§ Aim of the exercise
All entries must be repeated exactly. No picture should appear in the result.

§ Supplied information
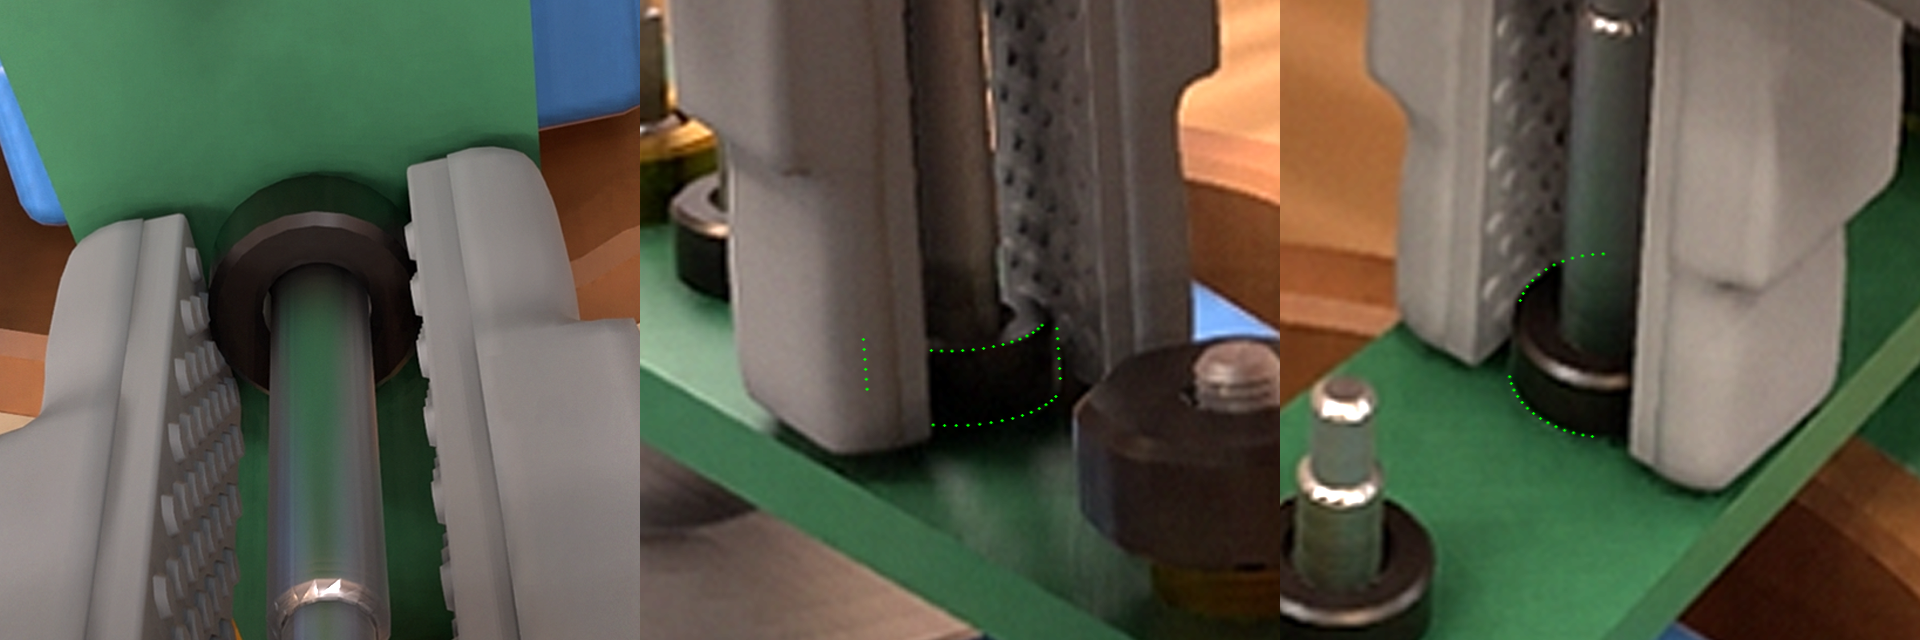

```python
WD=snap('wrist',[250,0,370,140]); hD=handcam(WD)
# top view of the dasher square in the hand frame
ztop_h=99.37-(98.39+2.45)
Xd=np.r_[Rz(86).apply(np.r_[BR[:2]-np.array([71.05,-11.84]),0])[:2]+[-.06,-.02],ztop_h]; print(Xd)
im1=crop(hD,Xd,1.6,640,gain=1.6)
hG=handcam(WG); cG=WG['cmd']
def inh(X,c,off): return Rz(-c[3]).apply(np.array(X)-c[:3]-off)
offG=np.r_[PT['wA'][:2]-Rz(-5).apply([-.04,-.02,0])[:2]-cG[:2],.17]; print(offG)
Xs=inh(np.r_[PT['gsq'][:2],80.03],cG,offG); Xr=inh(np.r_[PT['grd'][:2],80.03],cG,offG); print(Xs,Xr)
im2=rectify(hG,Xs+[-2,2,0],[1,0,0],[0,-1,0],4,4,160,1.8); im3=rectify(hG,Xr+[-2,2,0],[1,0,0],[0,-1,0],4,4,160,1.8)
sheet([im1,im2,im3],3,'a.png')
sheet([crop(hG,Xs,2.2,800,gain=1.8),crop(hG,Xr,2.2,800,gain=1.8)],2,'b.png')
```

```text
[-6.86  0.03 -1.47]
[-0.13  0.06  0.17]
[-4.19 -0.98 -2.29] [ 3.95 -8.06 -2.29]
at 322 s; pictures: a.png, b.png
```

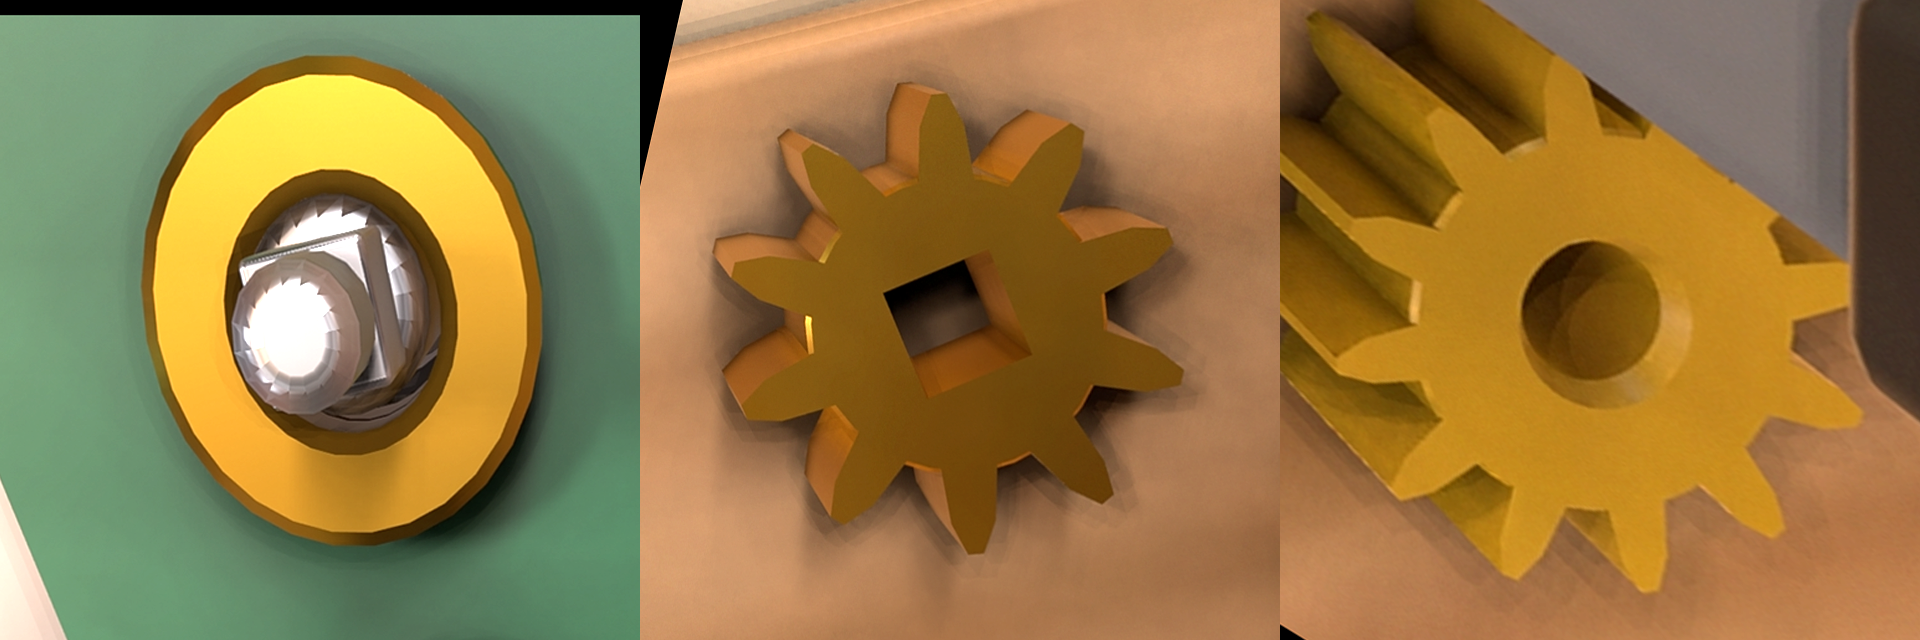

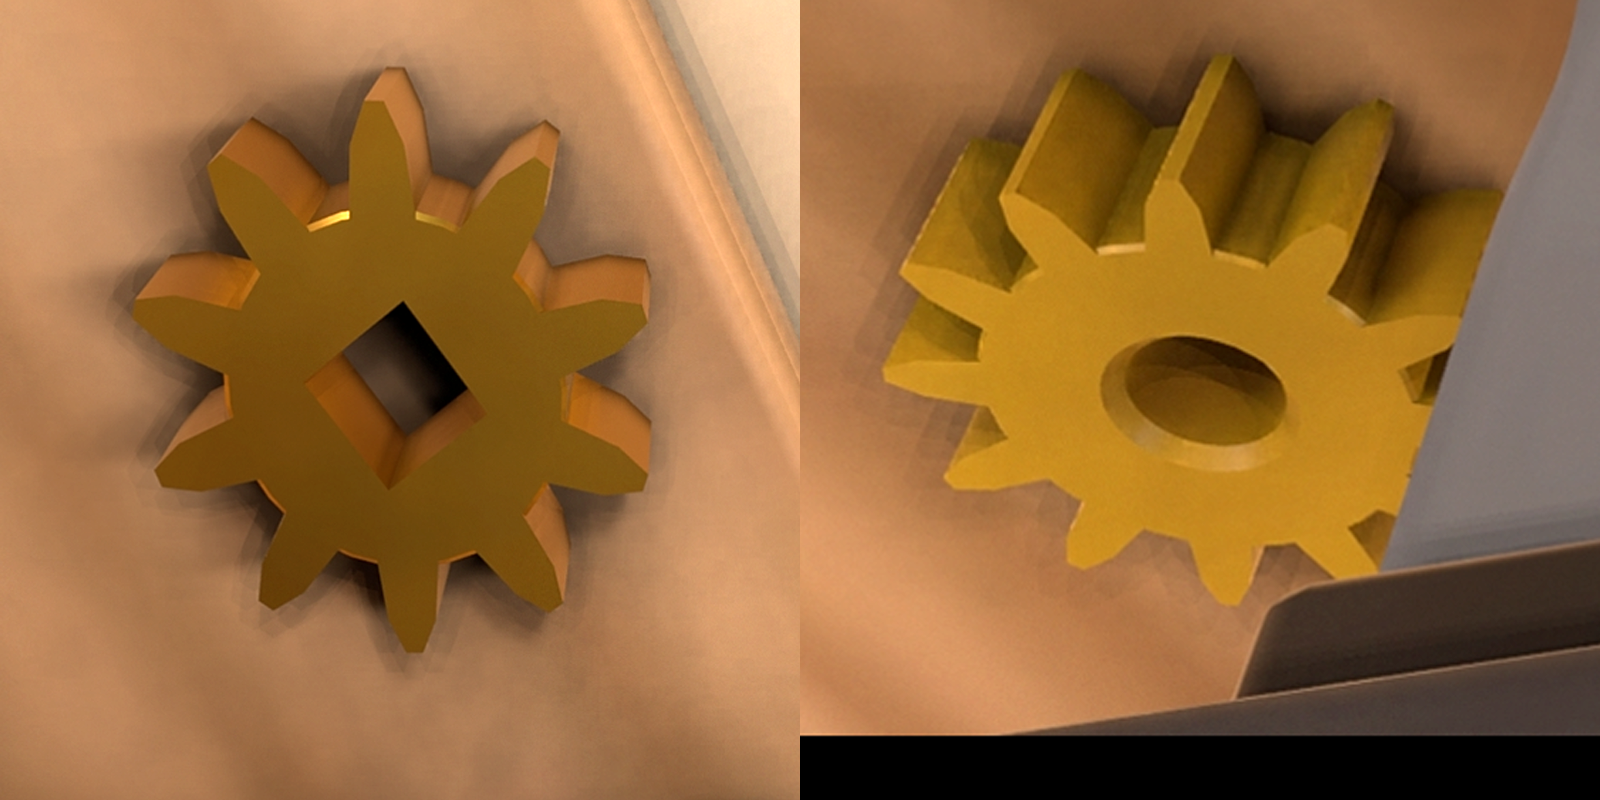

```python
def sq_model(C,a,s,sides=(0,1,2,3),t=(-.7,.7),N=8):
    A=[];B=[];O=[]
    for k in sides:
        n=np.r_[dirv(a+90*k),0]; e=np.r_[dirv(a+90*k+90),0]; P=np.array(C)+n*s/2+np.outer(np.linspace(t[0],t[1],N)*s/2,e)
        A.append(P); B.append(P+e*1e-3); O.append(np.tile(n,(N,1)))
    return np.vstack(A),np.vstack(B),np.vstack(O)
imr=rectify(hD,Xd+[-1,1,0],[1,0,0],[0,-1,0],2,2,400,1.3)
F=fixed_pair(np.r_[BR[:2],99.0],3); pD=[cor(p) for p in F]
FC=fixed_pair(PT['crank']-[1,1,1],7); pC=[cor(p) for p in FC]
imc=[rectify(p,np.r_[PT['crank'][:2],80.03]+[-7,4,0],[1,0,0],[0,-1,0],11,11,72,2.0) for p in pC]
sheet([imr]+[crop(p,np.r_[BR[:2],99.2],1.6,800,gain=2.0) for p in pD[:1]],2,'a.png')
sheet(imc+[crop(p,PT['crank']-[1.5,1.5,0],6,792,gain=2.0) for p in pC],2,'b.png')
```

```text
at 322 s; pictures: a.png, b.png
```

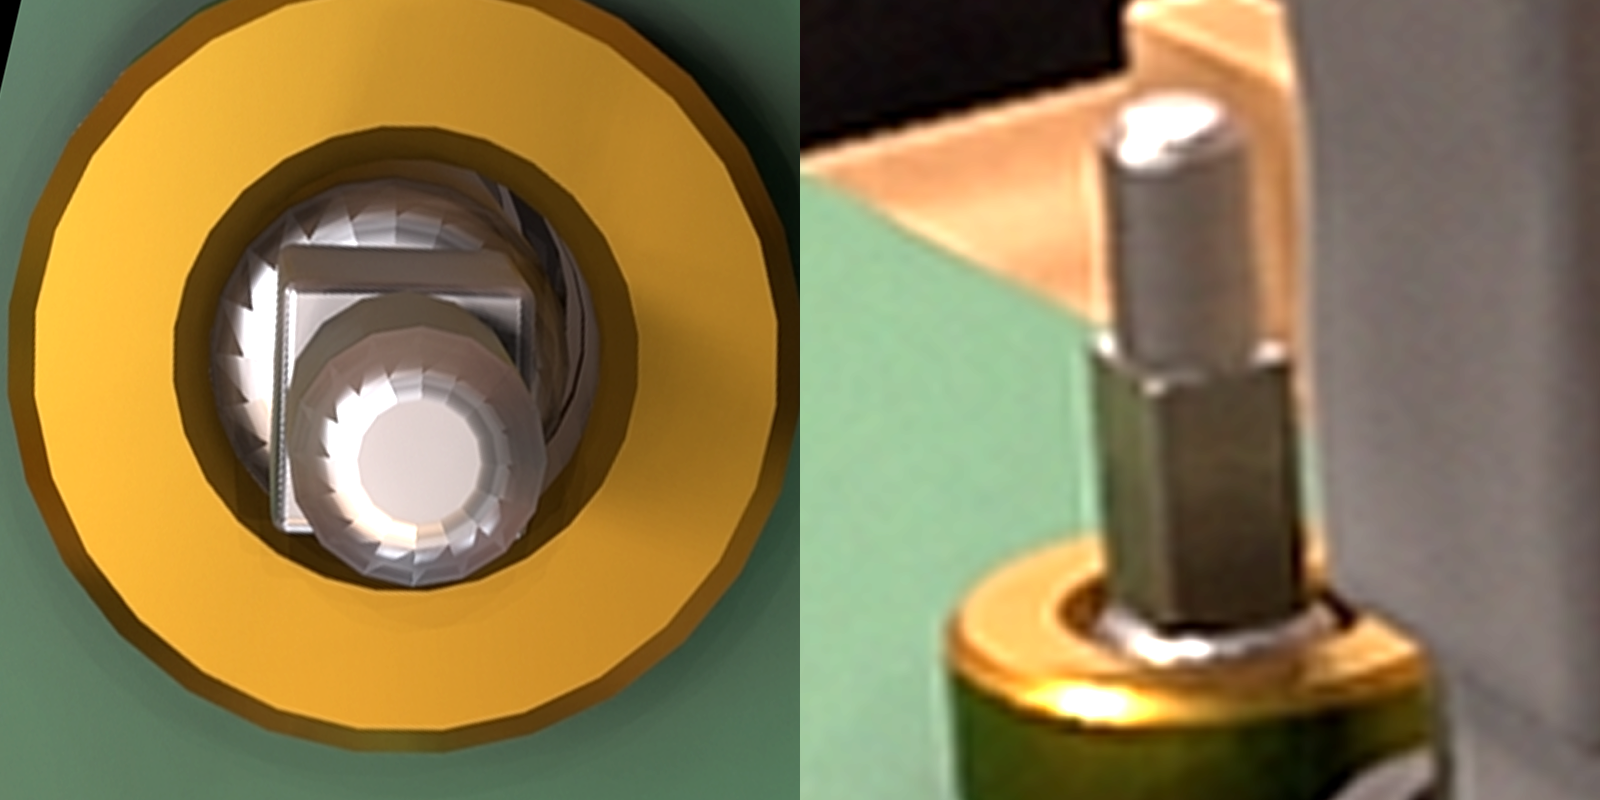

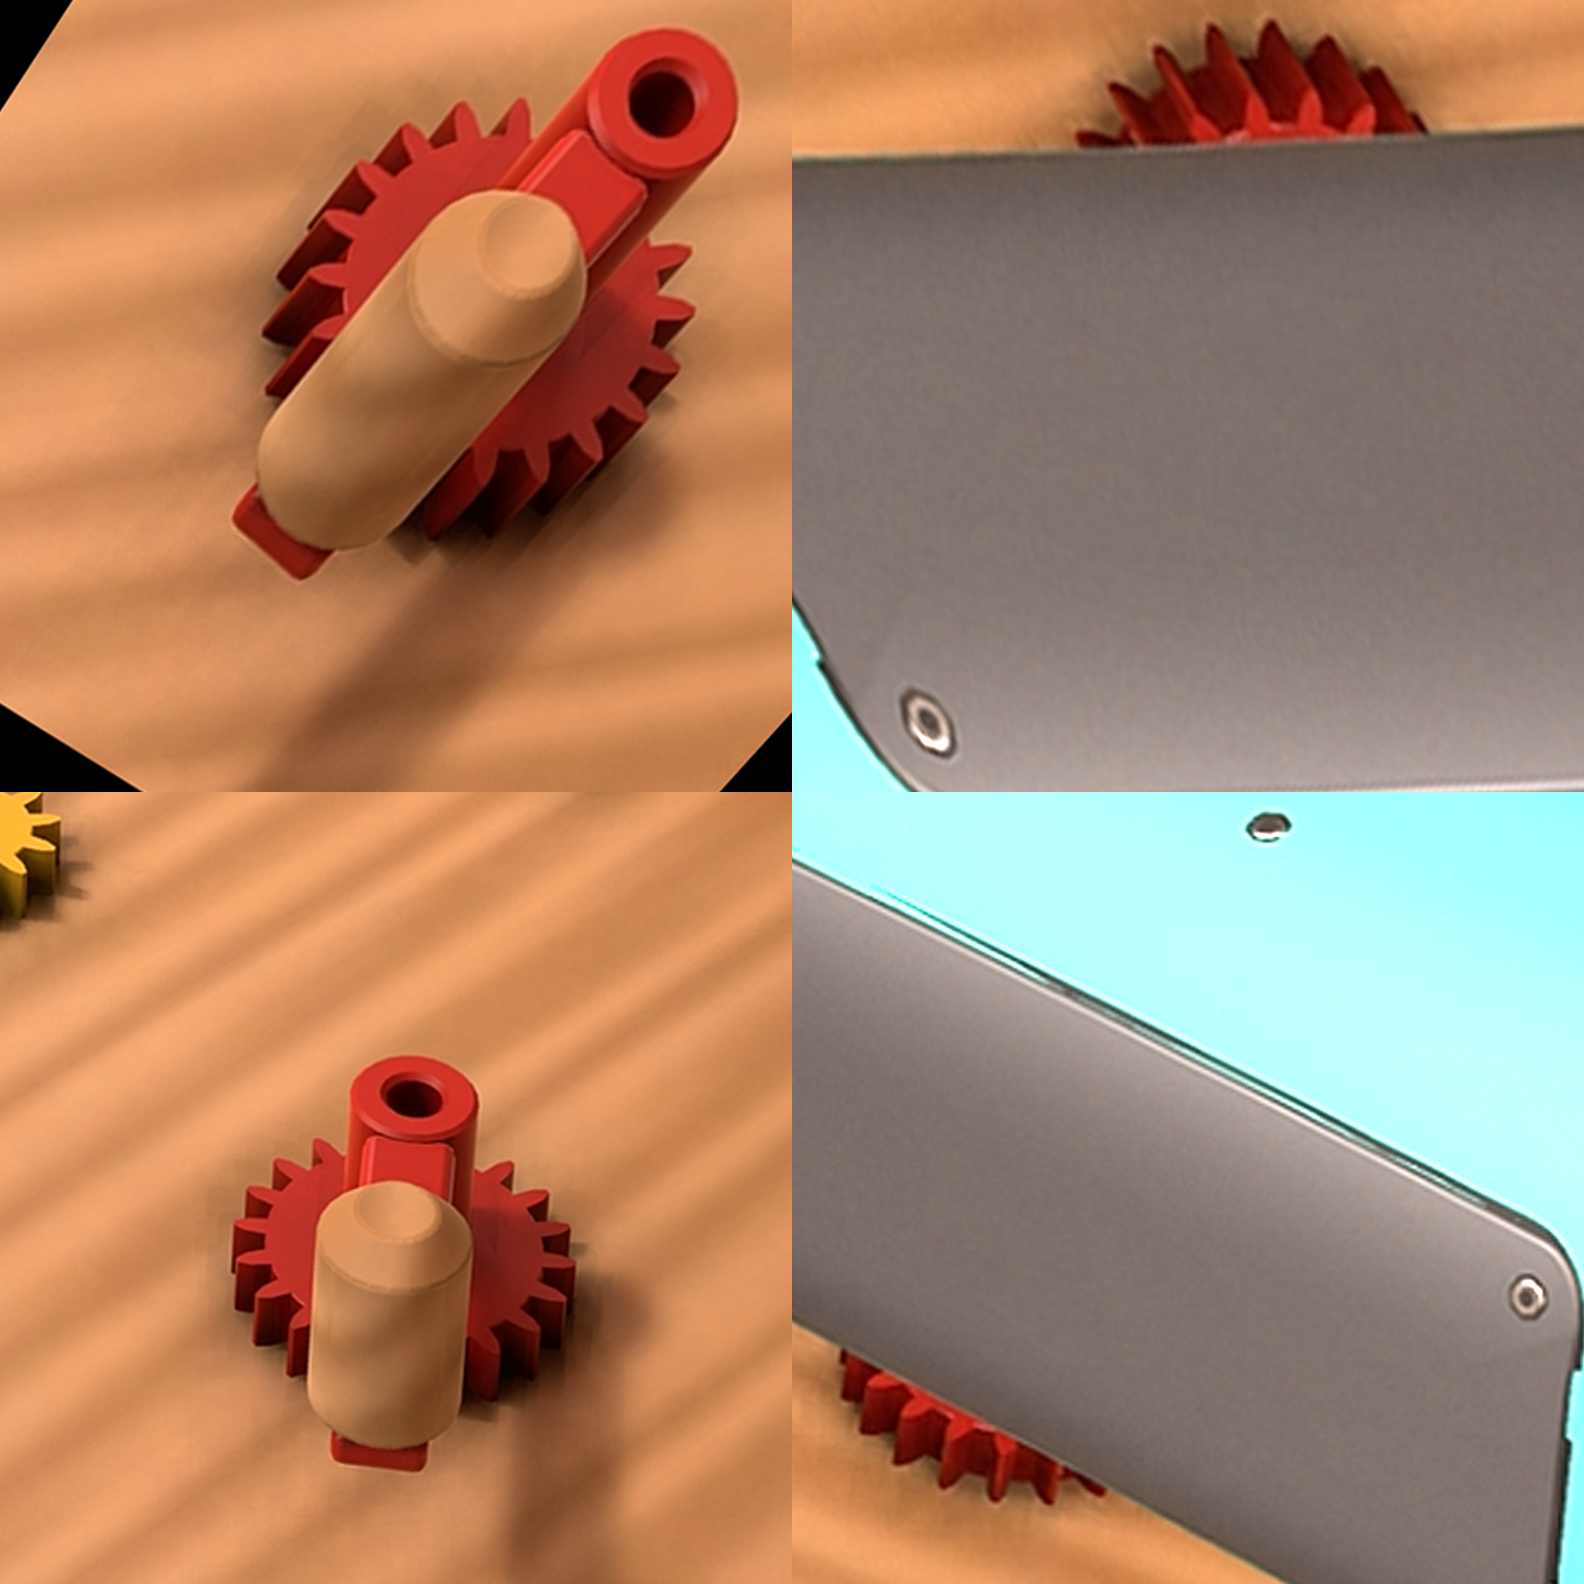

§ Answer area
```python
WD=snap('wrist',[250,0,370,140]); hD=handcam(WD)
# top view of the dasher square in the hand frame
ztop_h=99.37-(98.39+2.45)
Xd=np.r_[Rz(86).apply(np.r_[BR[:2]-np.array([71.05,-11.84]),0])[:2]+[-.06,-.02],ztop_h]; print(Xd)
im1=crop(hD,Xd,1.6,640,gain=1.6)
hG=handcam(WG); cG=WG['cmd']
def inh(X,c,off): return Rz(-c[3]).apply(np.array(X)-c[:3]-off)
offG=np.r_[PT['wA'][:2]-Rz(-5).apply([-.04,-.02,0])[:2]-cG[:2],.17]; print(offG)
Xs=inh(np.r_[PT['gsq'][:2],80.03],cG,offG); Xr=inh(np.r_[PT['grd'][:2],80.03],cG,offG); print(Xs,Xr)
im2=rectify(hG,Xs+[-2,2,0],[1,0,0],[0,-1,0],4,4,160,1.8); im3=rectify(hG,Xr+[-2,2,0],[1,0,0],[0,-1,0],4,4,160,1.8)
sheet([im1,im2,im3],3,'a.png')
sheet([crop(hG,Xs,2.2,800,gain=1.8),crop(hG,Xr,2.2,800,gain=1.8)],2,'b.png')
```

```text
[-6.86  0.03 -1.47]
[-0.13  0.06  0.17]
[-4.19 -0.98 -2.29] [ 3.95 -8.06 -2.29]
at 322 s; pictures: a.png, b.png
```



```python
def sq_model(C,a,s,sides=(0,1,2,3),t=(-.7,.7),N=8):
    A=[];B=[];O=[]
    for k in sides:
        n=np.r_[dirv(a+90*k),0]; e=np.r_[dirv(a+90*k+90),0]; P=np.array(C)+n*s/2+np.outer(np.linspace(t[0],t[1],N)*s/2,e)
        A.append(P); B.append(P+e*1e-3); O.append(np.tile(n,(N,1)))
    return np.vstack(A),np.vstack(B),np.vstack(O)
imr=rectify(hD,Xd+[-1,1,0],[1,0,0],[0,-1,0],2,2,400,1.3)
F=fixed_pair(np.r_[BR[:2],99.0],3); pD=[cor(p) for p in F]
FC=fixed_pair(PT['crank']-[1,1,1],7); pC=[cor(p) for p in FC]
imc=[rectify(p,np.r_[PT['crank'][:2],80.03]+[-7,4,0],[1,0,0],[0,-1,0],11,11,72,2.0) for p in pC]
sheet([imr]+[crop(p,np.r_[BR[:2],99.2],1.6,800,gain=2.0) for p in pD[:1]],2,'a.png')
sheet(imc+[crop(p,PT['crank']-[1.5,1.5,0],6,792,gain=2.0) for p in pC],2,'b.png')
```

```text
at 322 s; pictures: a.png, b.png
```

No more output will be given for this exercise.